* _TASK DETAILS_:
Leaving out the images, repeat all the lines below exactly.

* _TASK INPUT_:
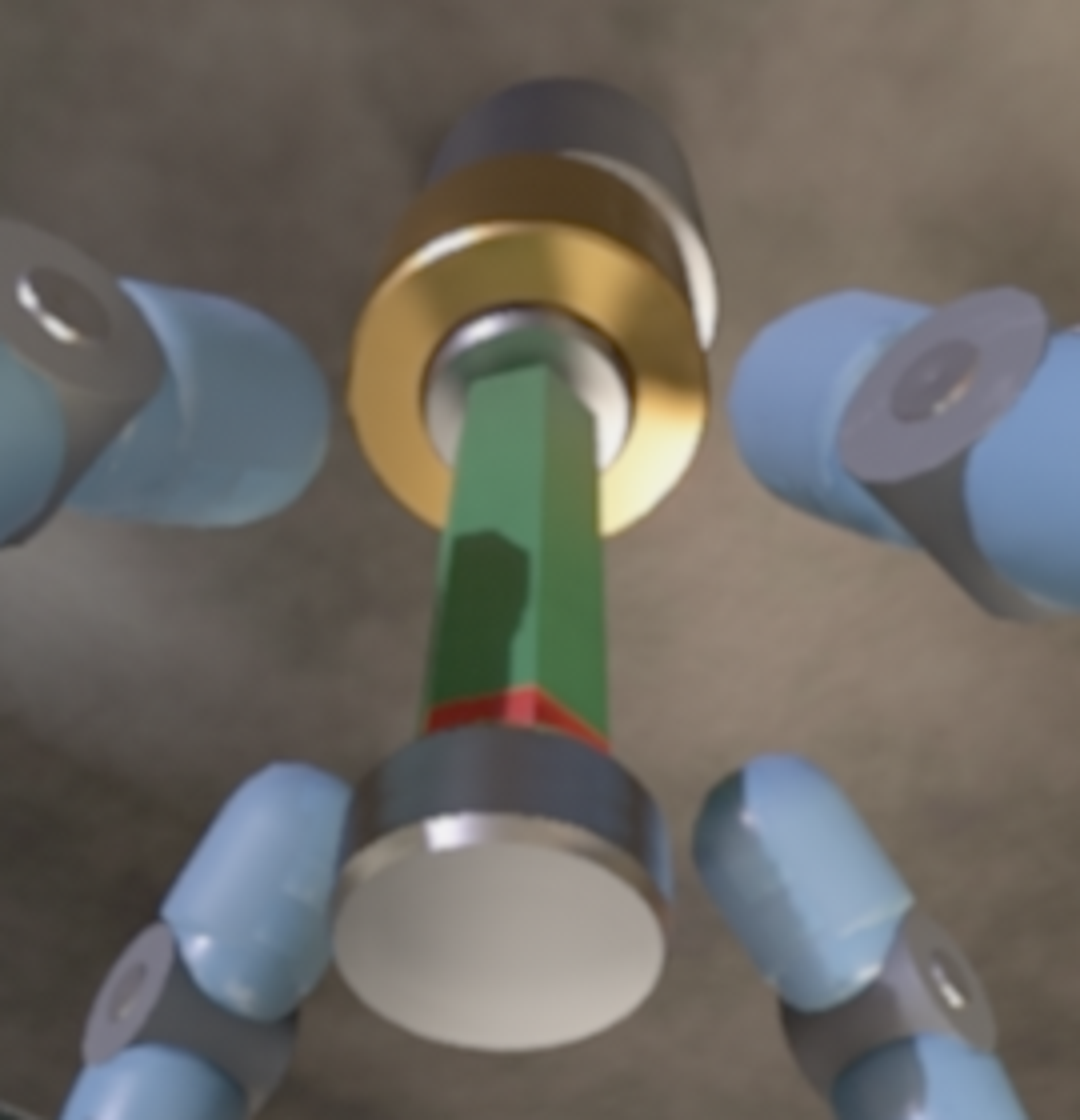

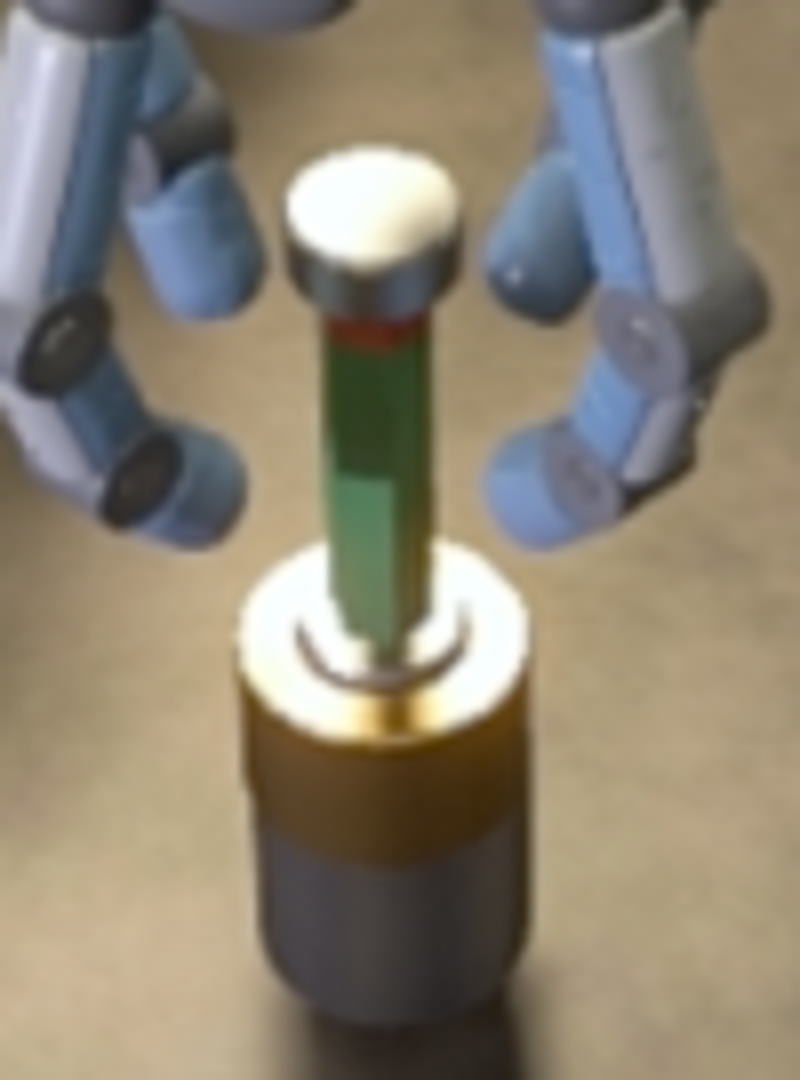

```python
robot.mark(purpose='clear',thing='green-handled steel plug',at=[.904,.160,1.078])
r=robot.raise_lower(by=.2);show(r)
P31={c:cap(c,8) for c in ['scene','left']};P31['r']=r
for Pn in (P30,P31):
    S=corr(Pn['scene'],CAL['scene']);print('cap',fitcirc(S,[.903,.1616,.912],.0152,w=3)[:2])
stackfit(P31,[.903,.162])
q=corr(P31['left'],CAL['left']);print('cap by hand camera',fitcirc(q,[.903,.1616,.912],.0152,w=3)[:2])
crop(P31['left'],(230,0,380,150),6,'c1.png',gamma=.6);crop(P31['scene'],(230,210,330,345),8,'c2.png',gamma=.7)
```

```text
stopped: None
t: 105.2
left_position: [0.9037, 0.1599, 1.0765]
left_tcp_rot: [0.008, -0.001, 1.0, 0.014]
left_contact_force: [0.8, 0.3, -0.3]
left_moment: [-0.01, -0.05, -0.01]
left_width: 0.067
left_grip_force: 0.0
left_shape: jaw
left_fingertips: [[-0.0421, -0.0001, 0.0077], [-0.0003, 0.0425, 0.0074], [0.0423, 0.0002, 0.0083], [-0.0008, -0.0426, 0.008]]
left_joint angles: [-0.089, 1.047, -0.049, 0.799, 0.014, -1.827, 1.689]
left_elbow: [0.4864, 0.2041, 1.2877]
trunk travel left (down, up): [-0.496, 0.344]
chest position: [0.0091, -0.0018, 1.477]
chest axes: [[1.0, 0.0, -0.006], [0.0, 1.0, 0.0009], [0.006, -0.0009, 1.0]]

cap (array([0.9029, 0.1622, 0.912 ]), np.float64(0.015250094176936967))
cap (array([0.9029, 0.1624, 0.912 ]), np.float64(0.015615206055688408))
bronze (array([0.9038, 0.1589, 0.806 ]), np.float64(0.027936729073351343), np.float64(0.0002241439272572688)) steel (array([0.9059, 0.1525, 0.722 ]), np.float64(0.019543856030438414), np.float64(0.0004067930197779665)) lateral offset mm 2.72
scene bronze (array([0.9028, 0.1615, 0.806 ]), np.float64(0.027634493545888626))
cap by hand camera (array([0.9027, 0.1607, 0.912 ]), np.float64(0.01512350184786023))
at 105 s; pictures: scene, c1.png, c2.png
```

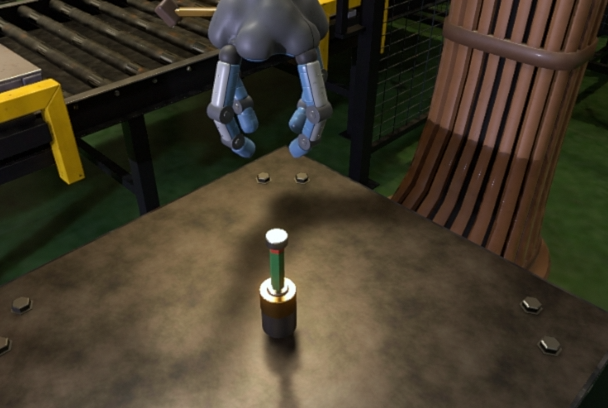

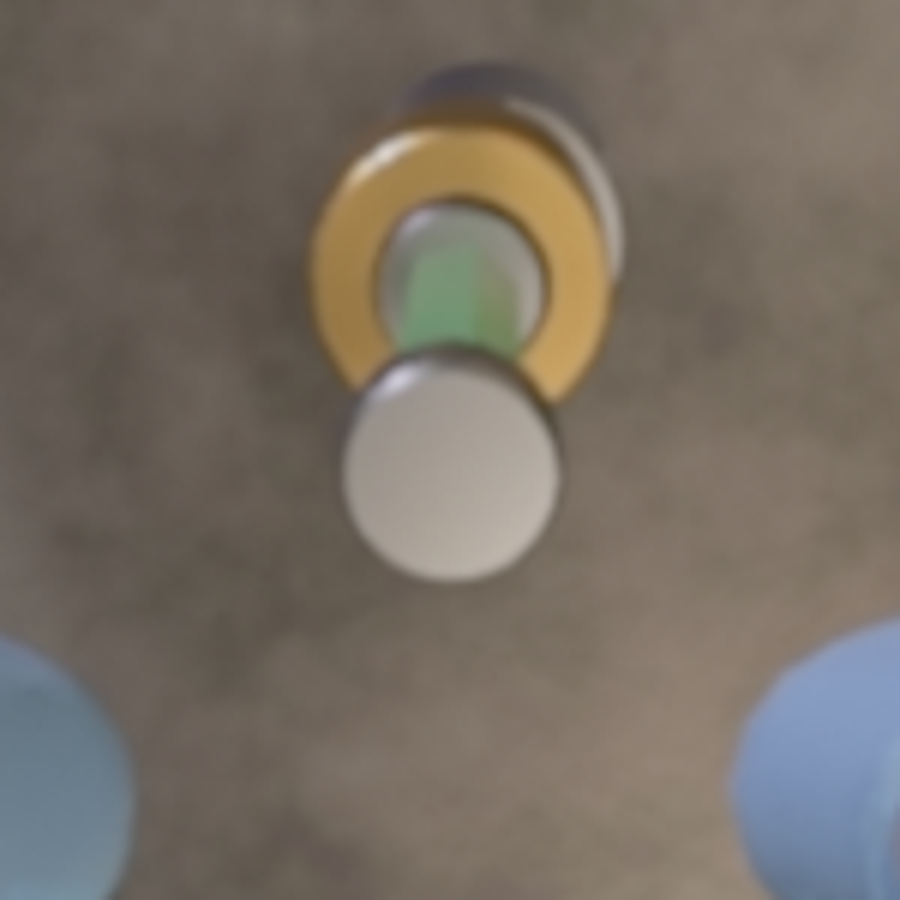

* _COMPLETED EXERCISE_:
```python
robot.mark(purpose='clear',thing='green-handled steel plug',at=[.904,.160,1.078])
r=robot.raise_lower(by=.2);show(r)
P31={c:cap(c,8) for c in ['scene','left']};P31['r']=r
for Pn in (P30,P31):
    S=corr(Pn['scene'],CAL['scene']);print('cap',fitcirc(S,[.903,.1616,.912],.0152,w=3)[:2])
stackfit(P31,[.903,.162])
q=corr(P31['left'],CAL['left']);print('cap by hand camera',fitcirc(q,[.903,.1616,.912],.0152,w=3)[:2])
crop(P31['left'],(230,0,380,150),6,'c1.png',gamma=.6);crop(P31['scene'],(230,210,330,345),8,'c2.png',gamma=.7)
```

```text
stopped: None
t: 105.2
left_position: [0.9037, 0.1599, 1.0765]
left_tcp_rot: [0.008, -0.001, 1.0, 0.014]
left_contact_force: [0.8, 0.3, -0.3]
left_moment: [-0.01, -0.05, -0.01]
left_width: 0.067
left_grip_force: 0.0
left_shape: jaw
left_fingertips: [[-0.0421, -0.0001, 0.0077], [-0.0003, 0.0425, 0.0074], [0.0423, 0.0002, 0.0083], [-0.0008, -0.0426, 0.008]]
left_joint angles: [-0.089, 1.047, -0.049, 0.799, 0.014, -1.827, 1.689]
left_elbow: [0.4864, 0.2041, 1.2877]
trunk travel left (down, up): [-0.496, 0.344]
chest position: [0.0091, -0.0018, 1.477]
chest axes: [[1.0, 0.0, -0.006], [0.0, 1.0, 0.0009], [0.006, -0.0009, 1.0]]

cap (array([0.9029, 0.1622, 0.912 ]), np.float64(0.015250094176936967))
cap (array([0.9029, 0.1624, 0.912 ]), np.float64(0.015615206055688408))
bronze (array([0.9038, 0.1589, 0.806 ]), np.float64(0.027936729073351343), np.float64(0.0002241439272572688)) steel (array([0.9059, 0.1525, 0.722 ]), np.float64(0.019543856030438414), np.float64(0.0004067930197779665)) lateral offset mm 2.72
scene bronze (array([0.9028, 0.1615, 0.806 ]), np.float64(0.027634493545888626))
cap by hand camera (array([0.9027, 0.1607, 0.912 ]), np.float64(0.01512350184786023))
at 105 s; pictures: scene, c1.png, c2.png
```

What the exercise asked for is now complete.